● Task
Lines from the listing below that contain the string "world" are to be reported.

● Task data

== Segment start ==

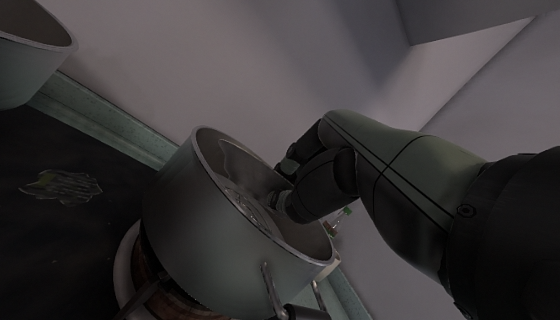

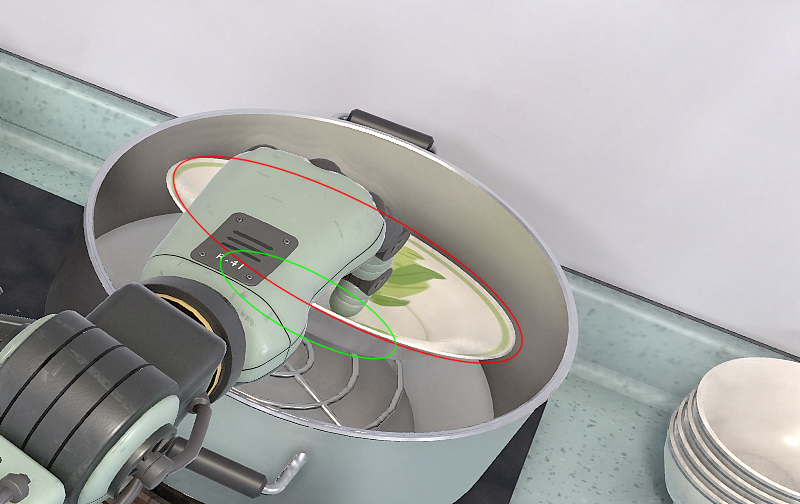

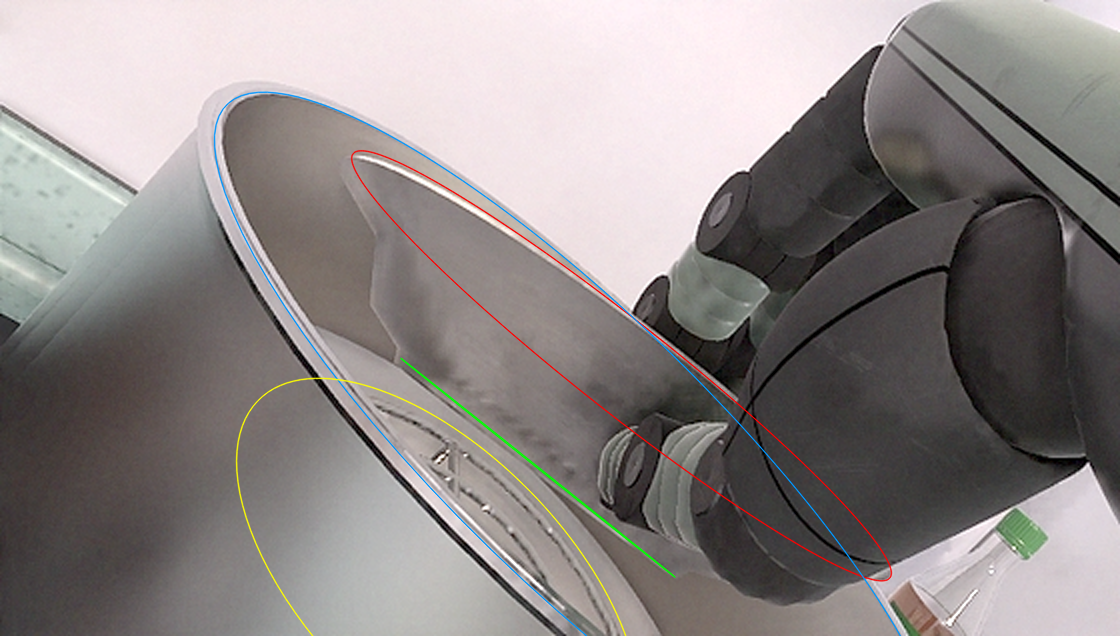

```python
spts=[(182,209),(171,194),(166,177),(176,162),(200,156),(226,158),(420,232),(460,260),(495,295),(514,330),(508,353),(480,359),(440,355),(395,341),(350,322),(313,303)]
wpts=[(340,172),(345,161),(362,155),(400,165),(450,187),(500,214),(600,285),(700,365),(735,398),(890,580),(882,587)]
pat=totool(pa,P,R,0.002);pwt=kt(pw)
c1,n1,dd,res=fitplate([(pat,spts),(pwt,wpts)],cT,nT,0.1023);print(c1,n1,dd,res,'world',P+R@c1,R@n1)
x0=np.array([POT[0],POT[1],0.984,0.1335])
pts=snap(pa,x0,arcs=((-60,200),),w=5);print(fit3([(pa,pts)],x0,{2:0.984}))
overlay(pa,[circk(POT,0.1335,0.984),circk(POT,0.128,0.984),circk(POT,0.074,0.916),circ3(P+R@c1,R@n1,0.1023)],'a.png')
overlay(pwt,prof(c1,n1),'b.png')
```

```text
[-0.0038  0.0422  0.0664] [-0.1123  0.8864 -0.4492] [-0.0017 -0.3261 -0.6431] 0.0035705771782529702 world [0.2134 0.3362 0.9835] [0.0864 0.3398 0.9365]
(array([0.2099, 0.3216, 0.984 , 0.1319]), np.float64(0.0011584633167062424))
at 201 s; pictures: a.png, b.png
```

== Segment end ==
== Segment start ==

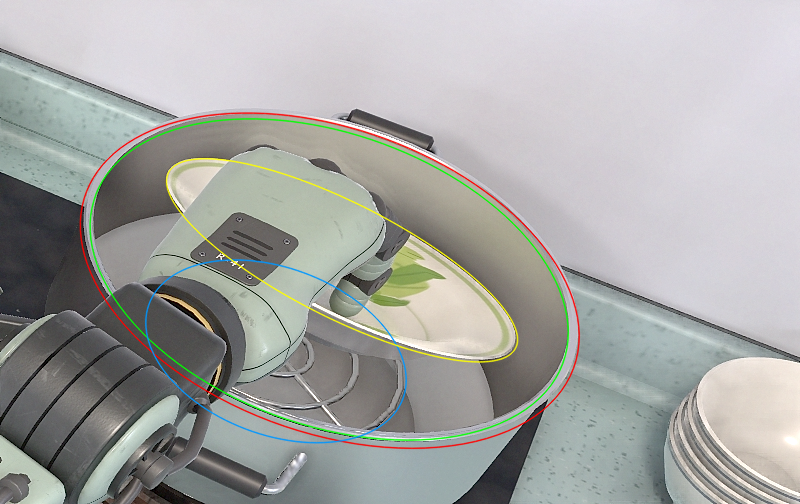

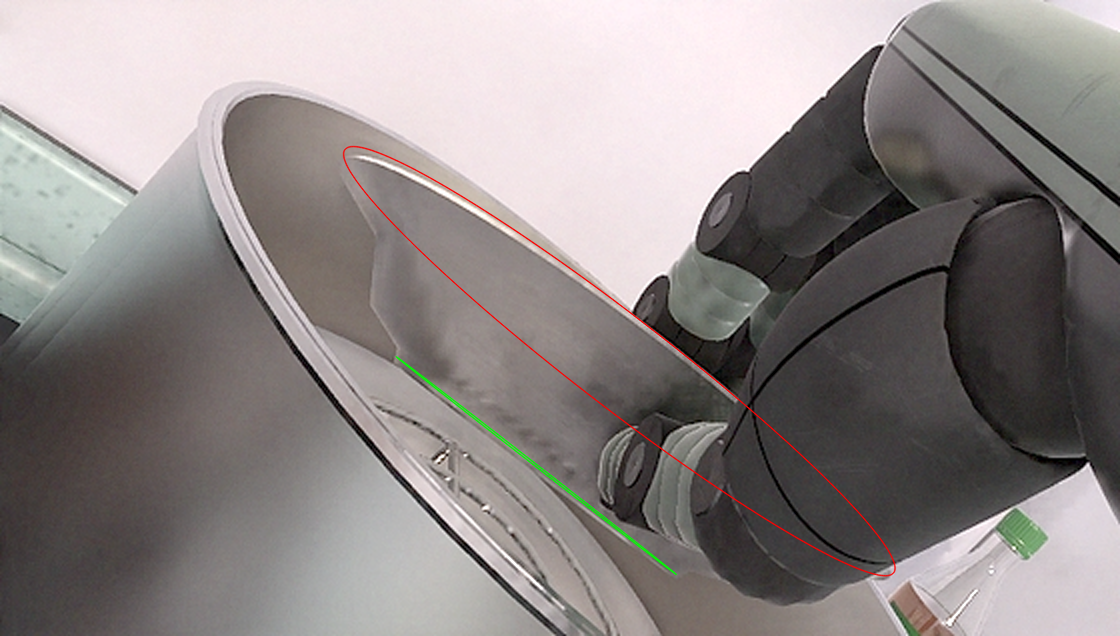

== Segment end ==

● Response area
c1,n1,dd,res=fitplate([(pat,spts),(pwt,wpts)],cT,nT,0.1023);print(c1,n1,dd,res,'world',P+R@c1,R@n1)
[-0.0038  0.0422  0.0664] [-0.1123  0.8864 -0.4492] [-0.0017 -0.3261 -0.6431] 0.0035705771782529702 world [0.2134 0.3362 0.9835] [0.0864 0.3398 0.9365]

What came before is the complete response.